Sunday, August 23, 2015
Molasses Sugar Chiffon Cupcakes
This post is linked to the event Little Thumbs Up ~ August 2015 Event Theme : Brown Sugar and Molassses organised by Zoe of Bake for Happy Kids and Doreen of My Little Favourite DIY and hosted by Jess of Bakericious.
40g egg yolk
2tbsp molasses sugar/brown sugar
30g veg. oil
70g cake flour
135g egg white
30g caster sugar
1/4tsp cream of tartar
adequate vanilla butter cream
1. Preheat oven to 175C.
2. Sift flour and salt together, set aside.
3. With a hand whisk, whisk egg yolk till pale and whisk in molasses sugar.
4. Add oil and milk, whisk till well blended.
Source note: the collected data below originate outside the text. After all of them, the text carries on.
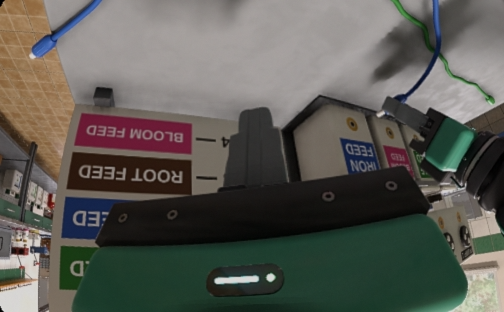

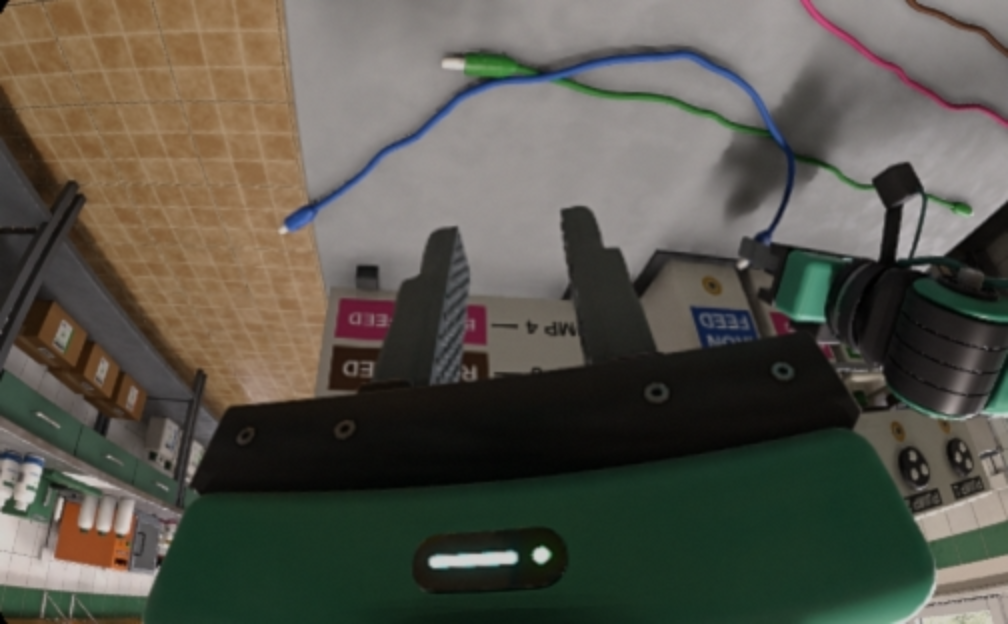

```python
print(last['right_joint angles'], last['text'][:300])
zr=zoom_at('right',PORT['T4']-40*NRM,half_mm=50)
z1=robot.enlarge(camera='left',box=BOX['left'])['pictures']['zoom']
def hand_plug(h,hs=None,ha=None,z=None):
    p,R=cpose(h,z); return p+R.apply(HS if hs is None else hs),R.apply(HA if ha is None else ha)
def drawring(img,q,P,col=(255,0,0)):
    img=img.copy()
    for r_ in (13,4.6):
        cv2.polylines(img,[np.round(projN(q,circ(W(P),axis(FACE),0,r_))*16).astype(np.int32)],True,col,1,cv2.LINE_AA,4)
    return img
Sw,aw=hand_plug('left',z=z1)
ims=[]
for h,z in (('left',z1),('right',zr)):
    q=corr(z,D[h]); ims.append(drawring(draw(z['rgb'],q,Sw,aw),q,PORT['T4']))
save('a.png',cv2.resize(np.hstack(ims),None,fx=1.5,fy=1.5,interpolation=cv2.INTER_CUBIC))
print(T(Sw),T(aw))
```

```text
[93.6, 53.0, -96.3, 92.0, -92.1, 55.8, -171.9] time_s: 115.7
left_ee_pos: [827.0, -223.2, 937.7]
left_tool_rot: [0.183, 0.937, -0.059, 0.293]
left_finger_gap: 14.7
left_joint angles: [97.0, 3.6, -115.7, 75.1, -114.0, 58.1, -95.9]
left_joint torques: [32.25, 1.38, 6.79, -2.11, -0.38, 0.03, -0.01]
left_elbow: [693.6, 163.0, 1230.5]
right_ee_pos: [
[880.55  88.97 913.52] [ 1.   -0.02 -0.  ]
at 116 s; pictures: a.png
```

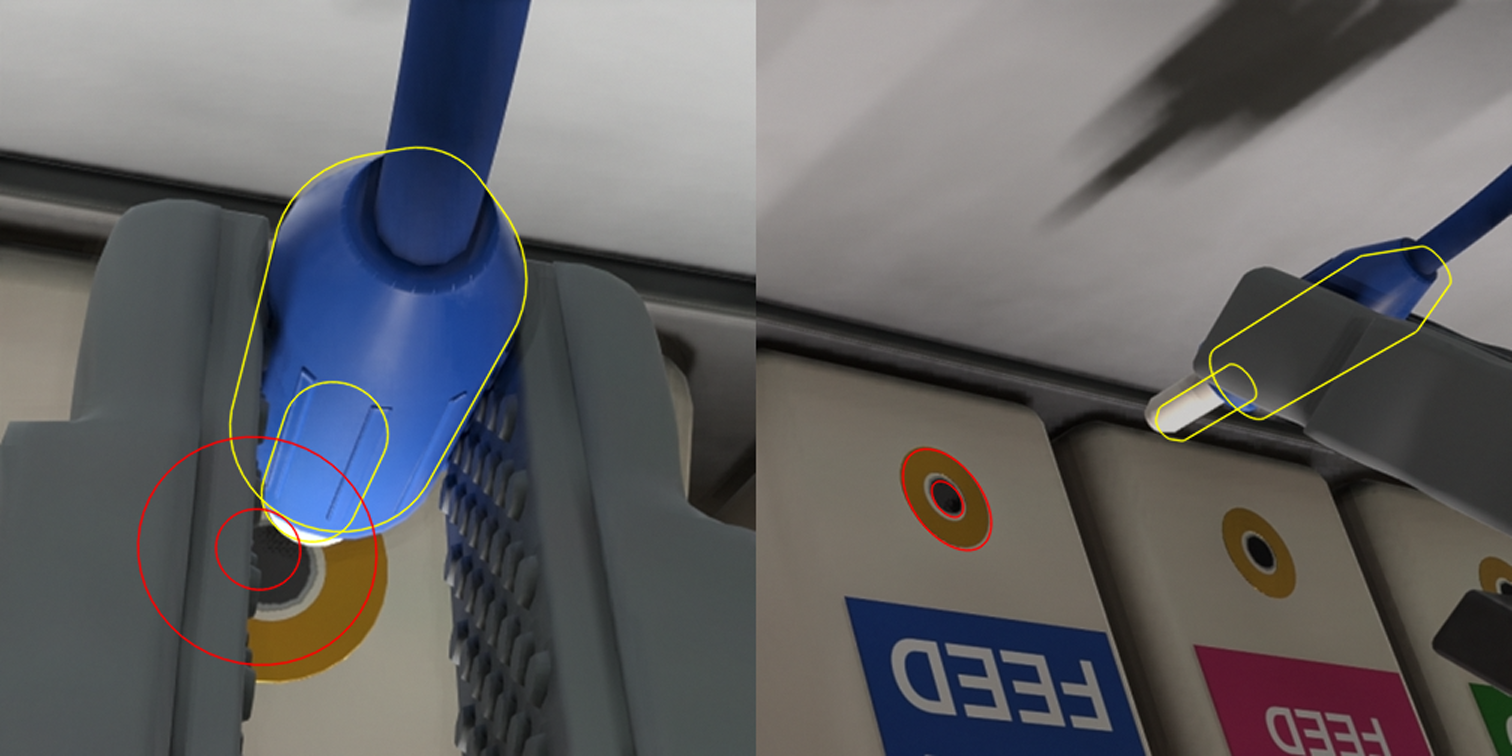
5. Add in flour into egg yolk batter and whisk till well blended.
6. Use a cake mixer, whisk egg whites and cream of tartar till frothy.
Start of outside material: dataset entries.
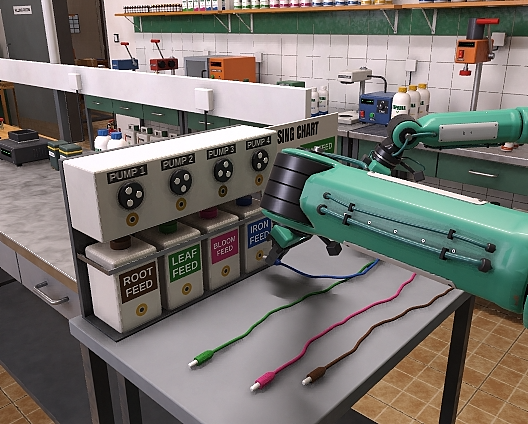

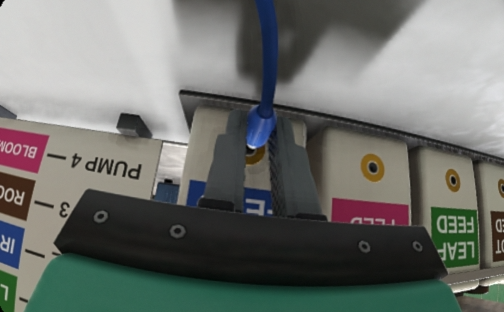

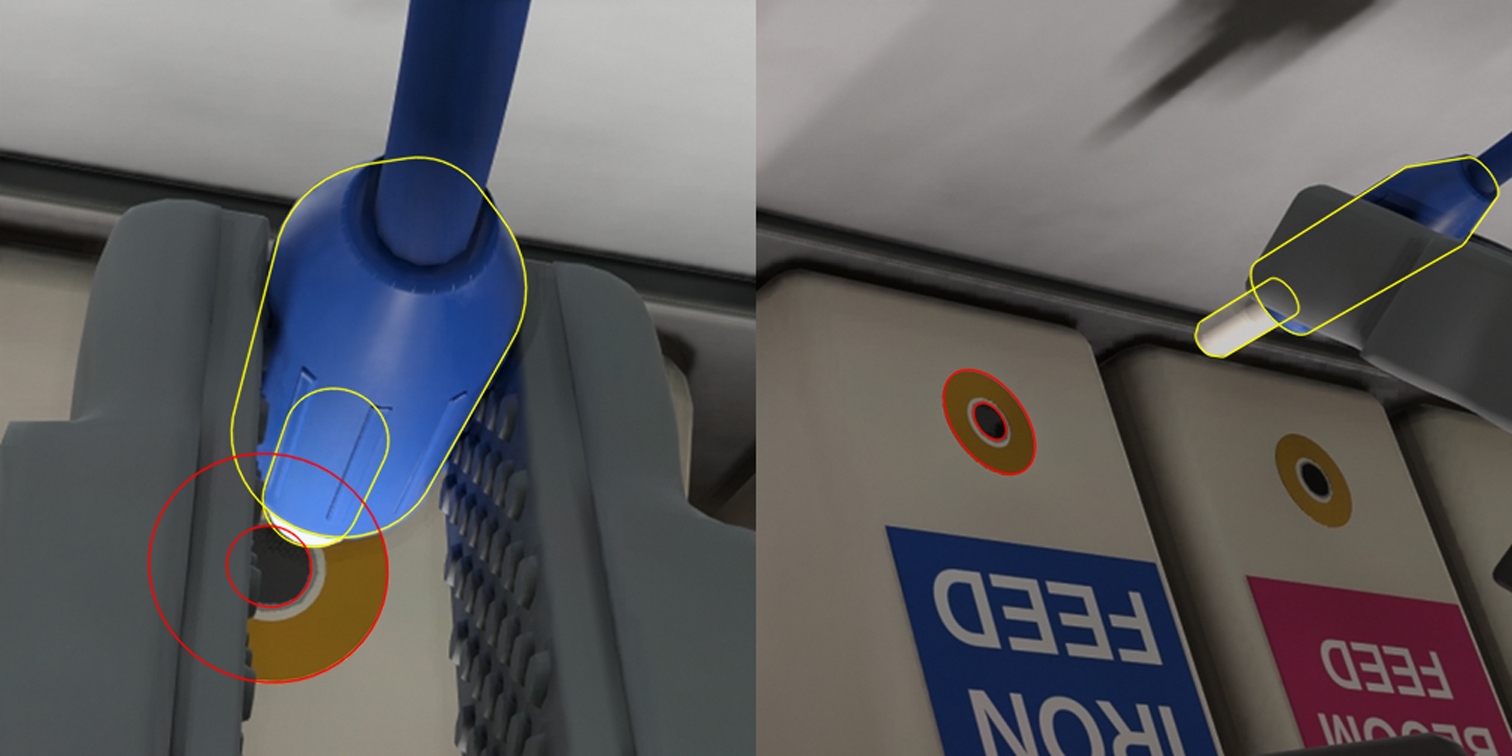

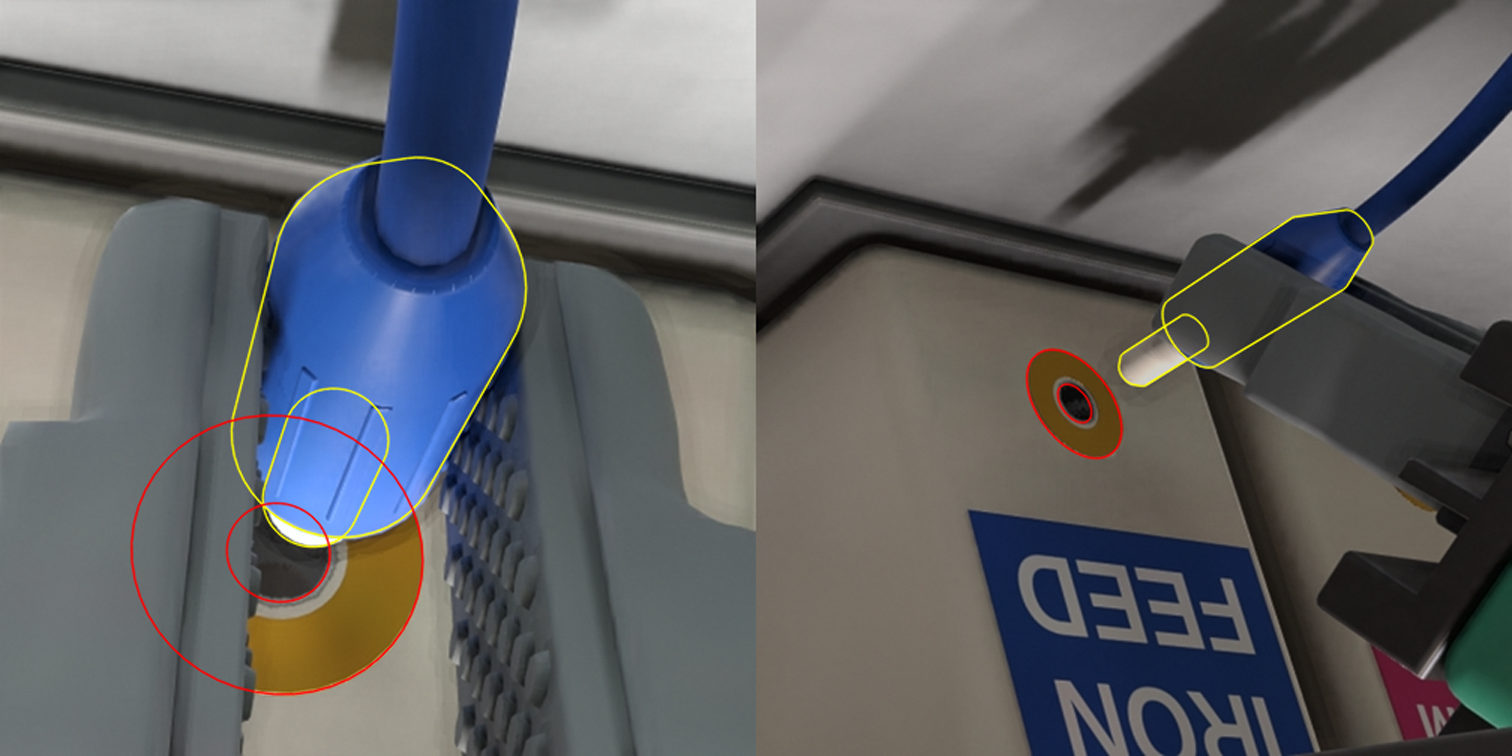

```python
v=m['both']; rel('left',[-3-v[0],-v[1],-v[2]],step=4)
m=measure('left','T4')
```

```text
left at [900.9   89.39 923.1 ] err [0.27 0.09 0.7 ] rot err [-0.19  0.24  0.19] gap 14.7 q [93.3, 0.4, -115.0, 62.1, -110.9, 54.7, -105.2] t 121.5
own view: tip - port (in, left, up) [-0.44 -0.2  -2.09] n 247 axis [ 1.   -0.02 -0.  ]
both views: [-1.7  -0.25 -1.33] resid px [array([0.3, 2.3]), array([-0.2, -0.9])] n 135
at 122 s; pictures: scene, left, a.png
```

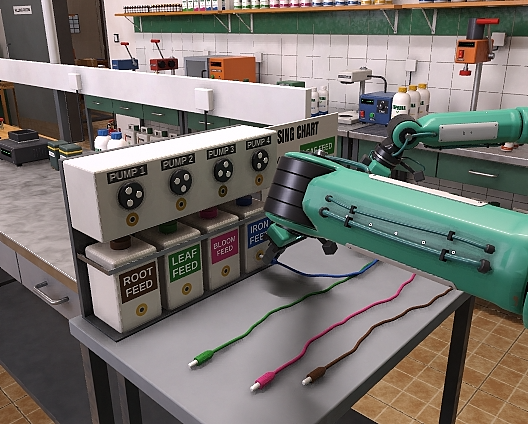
7. Gradually add in sugar and whisk till soft peaks form.
8. Fold in 1/4 of the meringue into egg yolk mixture until combined.
9. Then fold in the rest of the meringue in two portions lightly until well combined.
10.Fill piping bag with cake batter.
11.Pipe batter into cupcake cups till 3/4 full, tap cups lightly on table top.
12.Tap cupcake on table top to burst air bubbles.
13.Arrange cups on tray and bake in a preheated oven for 25mins.
14.Remove from oven, invert cake and leave it cool.
15.Pipe butter cream into cupcakes, chill and serve.